デヴィッド・ロバート・ミッチェル監督作品

コメント

  1. じんちゅ より:

    アマゾンプライムでも視聴できたので観てみました。
    正直言うと、自分にはタイさんが絶賛するほどの映画とはおもえないなぁ、というのが鑑賞中の感想です。
    なんだか無駄なシーンが多いように感じたし、BGMもなんだかなぁ、と。
    ただ発想はおもしろいな、と。なので、鑑賞中は どういうオチにもっていくんだろう? 「リング」だとビデオを人に見せれば解除できるわけだが、解除の方法はすでに最初から示されてるわけだしなぁ、どうやってオチるんかなぁとばかり考えてたのがよくなかったのか、あの終わり方はいかにもって感じで、、、
    ただ鑑賞後にすこし解釈などを検索してみると、”歩いてくる限り、前をむいて常に前進しつづければ、あの怪物に襲われることはない ”というメッセージが込められているとあって、なるほどなぁ、と唸らされました。
    あと気になったのは、ジョニー・デップを意識しているような近所のあんちゃんを襲ったのは、実のお母さんなのでしょうか???あんちゃんと母親の近親相姦を匂わせているのかなぁと疑問におもいました。

    • おお~!じんちゅさんもご覧になられましたか!
      映画評価サイトを見るとイマイチ・・・という評価がけっこう多いようですが、本作は僕が個人的に偏愛している度数が高い作品だと思います。
      BGMは完全に好みですね。
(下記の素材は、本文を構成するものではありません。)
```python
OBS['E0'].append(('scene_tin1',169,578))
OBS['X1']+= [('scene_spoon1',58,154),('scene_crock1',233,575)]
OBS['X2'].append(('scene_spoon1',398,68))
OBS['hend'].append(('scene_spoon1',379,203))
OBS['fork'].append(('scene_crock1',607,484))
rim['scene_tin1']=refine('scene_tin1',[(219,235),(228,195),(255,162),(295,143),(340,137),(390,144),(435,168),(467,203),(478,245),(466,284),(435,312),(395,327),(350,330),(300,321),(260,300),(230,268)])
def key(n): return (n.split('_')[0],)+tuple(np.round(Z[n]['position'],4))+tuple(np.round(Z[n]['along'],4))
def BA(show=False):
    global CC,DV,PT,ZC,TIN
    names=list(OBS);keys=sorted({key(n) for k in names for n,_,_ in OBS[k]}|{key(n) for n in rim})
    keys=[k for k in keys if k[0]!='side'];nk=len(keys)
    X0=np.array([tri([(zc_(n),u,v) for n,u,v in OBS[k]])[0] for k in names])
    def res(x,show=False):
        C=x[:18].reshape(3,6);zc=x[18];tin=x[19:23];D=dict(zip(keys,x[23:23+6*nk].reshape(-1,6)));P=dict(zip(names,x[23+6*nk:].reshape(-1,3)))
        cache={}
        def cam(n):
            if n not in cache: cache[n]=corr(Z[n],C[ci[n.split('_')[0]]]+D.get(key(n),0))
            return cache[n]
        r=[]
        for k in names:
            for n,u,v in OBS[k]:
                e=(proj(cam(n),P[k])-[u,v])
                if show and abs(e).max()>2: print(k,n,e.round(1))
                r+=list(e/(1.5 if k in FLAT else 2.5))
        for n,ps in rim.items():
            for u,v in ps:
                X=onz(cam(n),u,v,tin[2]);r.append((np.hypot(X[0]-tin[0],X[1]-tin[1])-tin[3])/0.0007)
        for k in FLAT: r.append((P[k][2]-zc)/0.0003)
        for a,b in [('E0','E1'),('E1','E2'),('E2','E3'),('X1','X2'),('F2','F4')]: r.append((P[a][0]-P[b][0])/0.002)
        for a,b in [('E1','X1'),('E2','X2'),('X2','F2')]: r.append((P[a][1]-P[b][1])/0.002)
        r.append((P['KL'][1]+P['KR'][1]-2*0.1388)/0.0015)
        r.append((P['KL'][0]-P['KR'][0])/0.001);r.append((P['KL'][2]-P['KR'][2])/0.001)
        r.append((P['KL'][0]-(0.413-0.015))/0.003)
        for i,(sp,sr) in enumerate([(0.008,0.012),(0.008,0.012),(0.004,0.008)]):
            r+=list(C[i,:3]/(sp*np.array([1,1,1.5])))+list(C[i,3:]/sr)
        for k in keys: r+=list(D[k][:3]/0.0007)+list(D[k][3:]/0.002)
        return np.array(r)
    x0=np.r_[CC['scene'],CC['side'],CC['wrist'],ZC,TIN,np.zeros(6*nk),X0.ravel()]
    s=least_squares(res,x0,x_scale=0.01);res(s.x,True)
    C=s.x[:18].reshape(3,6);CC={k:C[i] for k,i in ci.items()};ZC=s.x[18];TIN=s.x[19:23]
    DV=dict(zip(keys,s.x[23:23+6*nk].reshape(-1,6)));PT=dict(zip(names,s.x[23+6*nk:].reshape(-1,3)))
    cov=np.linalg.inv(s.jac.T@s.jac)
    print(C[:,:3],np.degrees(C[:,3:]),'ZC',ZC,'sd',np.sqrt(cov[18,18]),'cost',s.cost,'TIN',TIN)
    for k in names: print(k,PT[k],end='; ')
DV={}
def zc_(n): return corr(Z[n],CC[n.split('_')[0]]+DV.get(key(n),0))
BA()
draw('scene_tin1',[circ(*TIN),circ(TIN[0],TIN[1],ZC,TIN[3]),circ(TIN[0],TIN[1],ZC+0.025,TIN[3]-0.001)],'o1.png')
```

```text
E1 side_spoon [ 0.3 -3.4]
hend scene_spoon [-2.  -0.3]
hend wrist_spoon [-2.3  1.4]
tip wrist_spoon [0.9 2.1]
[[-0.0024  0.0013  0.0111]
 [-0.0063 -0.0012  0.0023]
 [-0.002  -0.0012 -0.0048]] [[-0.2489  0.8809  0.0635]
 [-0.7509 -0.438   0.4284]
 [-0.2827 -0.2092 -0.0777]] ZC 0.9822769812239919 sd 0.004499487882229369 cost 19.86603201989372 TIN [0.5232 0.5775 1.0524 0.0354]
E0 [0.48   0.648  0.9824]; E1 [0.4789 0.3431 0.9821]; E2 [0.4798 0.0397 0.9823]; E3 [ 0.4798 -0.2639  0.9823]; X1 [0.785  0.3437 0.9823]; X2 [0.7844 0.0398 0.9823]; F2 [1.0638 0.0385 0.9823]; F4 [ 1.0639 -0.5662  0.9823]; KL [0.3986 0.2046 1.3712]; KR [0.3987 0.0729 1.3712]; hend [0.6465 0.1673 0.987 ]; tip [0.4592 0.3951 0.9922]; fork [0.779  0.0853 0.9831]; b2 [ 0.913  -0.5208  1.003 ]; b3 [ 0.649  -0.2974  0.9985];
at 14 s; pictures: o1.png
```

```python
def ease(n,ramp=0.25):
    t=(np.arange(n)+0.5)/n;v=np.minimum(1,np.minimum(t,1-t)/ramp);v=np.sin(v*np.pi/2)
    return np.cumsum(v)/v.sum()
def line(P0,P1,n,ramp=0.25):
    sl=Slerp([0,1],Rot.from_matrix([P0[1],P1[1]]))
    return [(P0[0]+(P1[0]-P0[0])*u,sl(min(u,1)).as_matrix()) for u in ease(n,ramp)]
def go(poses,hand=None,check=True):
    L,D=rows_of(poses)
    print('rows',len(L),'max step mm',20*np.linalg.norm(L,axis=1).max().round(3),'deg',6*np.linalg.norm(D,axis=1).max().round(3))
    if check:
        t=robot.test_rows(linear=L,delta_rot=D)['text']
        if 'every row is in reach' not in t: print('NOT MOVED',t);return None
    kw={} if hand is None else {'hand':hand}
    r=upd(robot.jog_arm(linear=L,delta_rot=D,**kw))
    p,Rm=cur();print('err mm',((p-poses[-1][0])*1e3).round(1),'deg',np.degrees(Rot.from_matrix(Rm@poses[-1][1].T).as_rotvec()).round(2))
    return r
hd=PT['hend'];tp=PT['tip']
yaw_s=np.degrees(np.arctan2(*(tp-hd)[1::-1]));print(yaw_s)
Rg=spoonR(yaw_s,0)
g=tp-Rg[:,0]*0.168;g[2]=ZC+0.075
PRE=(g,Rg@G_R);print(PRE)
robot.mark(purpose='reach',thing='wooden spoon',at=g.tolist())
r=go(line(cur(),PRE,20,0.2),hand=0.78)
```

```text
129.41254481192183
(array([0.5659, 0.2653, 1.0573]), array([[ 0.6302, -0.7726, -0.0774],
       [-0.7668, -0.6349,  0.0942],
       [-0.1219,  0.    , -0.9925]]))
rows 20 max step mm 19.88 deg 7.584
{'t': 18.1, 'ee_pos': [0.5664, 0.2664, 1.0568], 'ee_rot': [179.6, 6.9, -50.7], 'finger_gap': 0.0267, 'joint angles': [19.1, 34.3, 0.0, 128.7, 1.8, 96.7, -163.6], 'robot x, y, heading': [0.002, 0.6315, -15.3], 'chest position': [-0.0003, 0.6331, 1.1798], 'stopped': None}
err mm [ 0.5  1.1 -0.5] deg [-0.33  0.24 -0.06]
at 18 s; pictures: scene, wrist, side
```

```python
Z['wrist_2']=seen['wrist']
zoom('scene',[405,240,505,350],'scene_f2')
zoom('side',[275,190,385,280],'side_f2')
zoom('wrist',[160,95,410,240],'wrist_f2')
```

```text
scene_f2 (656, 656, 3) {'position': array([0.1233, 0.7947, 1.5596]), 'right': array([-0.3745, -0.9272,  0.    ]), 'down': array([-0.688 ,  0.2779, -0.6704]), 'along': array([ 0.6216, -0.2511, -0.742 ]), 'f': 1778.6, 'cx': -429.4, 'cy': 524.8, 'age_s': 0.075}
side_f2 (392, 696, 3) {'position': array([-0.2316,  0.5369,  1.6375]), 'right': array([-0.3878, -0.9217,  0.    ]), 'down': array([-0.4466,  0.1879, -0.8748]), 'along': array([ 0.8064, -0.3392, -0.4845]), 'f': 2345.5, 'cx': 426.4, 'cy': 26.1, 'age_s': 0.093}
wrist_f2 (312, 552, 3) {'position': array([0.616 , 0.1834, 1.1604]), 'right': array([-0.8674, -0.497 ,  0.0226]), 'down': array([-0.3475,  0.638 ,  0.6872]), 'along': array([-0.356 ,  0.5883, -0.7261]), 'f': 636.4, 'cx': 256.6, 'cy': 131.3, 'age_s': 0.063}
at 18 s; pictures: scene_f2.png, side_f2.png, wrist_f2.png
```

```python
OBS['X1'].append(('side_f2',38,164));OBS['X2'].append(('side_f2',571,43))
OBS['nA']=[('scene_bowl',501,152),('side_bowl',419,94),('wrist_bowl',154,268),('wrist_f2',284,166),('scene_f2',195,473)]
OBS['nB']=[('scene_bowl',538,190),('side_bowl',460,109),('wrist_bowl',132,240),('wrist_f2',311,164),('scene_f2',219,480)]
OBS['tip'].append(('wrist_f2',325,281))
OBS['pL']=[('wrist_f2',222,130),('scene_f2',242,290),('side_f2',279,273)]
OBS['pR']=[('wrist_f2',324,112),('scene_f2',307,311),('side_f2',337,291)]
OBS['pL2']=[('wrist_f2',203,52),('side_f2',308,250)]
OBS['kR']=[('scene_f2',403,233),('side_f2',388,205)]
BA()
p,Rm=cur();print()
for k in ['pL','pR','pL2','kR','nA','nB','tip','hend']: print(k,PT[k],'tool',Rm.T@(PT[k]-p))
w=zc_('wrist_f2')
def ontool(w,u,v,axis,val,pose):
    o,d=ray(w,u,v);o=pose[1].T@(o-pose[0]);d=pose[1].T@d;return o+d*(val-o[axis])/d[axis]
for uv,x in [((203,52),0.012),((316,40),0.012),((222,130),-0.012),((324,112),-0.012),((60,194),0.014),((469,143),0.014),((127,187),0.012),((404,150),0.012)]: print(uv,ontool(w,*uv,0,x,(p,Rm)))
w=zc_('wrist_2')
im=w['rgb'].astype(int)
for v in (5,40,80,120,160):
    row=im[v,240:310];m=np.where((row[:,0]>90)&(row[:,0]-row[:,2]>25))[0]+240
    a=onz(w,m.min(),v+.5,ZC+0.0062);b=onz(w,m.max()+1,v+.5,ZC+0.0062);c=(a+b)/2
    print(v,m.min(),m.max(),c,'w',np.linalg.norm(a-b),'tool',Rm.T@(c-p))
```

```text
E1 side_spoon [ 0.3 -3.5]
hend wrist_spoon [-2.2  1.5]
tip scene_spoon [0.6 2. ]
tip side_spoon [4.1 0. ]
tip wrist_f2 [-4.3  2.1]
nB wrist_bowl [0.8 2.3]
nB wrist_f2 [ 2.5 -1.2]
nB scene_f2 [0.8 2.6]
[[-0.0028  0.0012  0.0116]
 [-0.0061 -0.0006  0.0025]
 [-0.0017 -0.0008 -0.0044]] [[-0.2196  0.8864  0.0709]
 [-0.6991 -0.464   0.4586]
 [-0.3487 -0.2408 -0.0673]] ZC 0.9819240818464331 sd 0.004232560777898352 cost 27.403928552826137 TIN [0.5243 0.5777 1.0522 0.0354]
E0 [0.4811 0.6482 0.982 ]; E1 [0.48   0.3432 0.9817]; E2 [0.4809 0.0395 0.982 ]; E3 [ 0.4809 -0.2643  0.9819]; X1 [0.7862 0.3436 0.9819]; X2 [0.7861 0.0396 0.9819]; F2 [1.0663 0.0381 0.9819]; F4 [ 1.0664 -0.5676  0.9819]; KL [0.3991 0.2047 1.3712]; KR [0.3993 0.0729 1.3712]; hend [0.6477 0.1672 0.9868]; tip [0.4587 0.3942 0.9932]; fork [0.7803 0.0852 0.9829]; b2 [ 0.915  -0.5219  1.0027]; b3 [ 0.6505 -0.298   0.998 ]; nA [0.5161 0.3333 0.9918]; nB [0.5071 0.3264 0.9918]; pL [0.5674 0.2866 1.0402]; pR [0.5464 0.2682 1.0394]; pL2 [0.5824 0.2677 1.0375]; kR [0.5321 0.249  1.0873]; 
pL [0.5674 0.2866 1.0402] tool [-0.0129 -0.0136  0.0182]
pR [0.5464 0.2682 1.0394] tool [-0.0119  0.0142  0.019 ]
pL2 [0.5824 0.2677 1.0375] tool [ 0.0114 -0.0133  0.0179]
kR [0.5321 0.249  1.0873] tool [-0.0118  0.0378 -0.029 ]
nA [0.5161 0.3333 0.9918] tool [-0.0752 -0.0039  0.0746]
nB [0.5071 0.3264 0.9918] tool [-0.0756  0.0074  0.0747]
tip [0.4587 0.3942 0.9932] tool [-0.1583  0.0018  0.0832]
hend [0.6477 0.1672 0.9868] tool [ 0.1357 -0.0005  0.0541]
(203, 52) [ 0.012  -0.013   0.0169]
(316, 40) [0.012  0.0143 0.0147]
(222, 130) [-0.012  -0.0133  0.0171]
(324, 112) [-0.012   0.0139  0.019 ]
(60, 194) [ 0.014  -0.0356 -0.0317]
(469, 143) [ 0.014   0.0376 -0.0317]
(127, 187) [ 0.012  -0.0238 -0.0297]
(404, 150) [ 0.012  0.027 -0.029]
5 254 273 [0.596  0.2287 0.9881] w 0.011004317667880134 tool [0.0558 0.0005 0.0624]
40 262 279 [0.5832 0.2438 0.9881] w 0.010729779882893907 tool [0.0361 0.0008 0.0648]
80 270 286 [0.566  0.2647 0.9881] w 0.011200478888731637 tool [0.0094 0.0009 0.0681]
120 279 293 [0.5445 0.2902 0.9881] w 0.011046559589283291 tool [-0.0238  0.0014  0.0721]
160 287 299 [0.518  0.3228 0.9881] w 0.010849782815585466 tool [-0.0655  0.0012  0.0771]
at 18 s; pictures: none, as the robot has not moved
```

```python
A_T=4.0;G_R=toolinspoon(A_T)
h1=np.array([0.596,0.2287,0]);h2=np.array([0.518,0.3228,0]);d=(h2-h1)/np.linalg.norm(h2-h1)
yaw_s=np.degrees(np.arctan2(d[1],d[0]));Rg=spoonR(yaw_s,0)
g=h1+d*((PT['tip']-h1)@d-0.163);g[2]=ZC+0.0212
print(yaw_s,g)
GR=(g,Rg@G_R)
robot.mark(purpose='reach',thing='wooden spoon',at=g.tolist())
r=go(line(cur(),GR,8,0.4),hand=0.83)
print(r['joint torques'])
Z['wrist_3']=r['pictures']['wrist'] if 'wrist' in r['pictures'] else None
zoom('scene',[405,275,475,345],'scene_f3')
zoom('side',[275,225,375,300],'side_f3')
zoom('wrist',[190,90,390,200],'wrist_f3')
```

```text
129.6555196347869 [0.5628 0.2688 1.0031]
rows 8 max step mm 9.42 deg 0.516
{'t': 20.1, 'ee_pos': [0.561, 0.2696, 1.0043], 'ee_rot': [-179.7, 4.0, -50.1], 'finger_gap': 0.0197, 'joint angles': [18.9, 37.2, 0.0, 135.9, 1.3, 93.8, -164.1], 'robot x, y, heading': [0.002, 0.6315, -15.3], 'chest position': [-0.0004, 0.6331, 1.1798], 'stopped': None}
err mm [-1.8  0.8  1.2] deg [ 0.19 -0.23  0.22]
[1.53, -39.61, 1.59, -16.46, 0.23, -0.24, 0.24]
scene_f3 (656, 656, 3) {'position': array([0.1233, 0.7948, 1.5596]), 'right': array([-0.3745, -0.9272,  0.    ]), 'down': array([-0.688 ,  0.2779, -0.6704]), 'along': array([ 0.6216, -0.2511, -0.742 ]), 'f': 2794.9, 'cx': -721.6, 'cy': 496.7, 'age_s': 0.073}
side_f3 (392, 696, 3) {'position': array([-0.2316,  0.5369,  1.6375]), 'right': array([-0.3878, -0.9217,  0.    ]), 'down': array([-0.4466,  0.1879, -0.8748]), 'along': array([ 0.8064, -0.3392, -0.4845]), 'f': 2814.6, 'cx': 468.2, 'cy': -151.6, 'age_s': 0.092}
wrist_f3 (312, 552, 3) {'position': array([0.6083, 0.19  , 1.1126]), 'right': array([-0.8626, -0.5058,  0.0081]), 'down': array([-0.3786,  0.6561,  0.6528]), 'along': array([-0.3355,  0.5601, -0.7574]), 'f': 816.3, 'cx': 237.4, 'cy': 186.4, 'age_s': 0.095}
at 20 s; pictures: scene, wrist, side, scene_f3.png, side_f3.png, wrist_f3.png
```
僕は冒頭から鼻血ブーの大興奮のカッコよさでした。
      ただ、映画を観終わってから様々な解釈を調べている過程が本作の本質に近づく過程なのかと思います。
      「本当に観ている」状態になるのは観終わった後なんですよね。

      近所のチャラ男風のグレッグが母親の姿かたちをした「それ」に犯されて息絶えたた場面ですが、
      あれもやはり大人(親)になることへの恐怖意識の表れなのではないかな、と思います。
      しかも、男子にとっては母親と性的行為に及ぶことなど一番の悪夢ですからね。
      もともと近親相関があったとまでは読み取れませんでしたが、ジェイもグレッグも、
      潜在的にそういうことを恐れていて、「それ」はわざわざその方法で殺しに来るということなのかなぁと。

      いや~。こうやって語ってるとキリがないくらい楽しいです。

  2. ブー より:

    タイレンジャーさんこんばんはぶー(о´∀`о)ブーもこの作品見ましたぶー。なんか、ジェイ、好きな女の子が抱かれるのを切ない思いでスルーしなきゃいけないのがかわいそうでしたぶ。
    死=大人になること、、、なるほどと思いましたぶー!!!!

    • ブーさん、こんばんは。
      あの童貞君の心中察するに胸が張り裂けそうな気持になりますが、最後の彼にはジェイを守っていこうという覚悟が見られて頼もしく感じました。
      責任と覚悟が生じることで大人になったなぁと。
      でも、それこそが責任と覚悟とは無縁の若者にとっての死ではあるんですよね。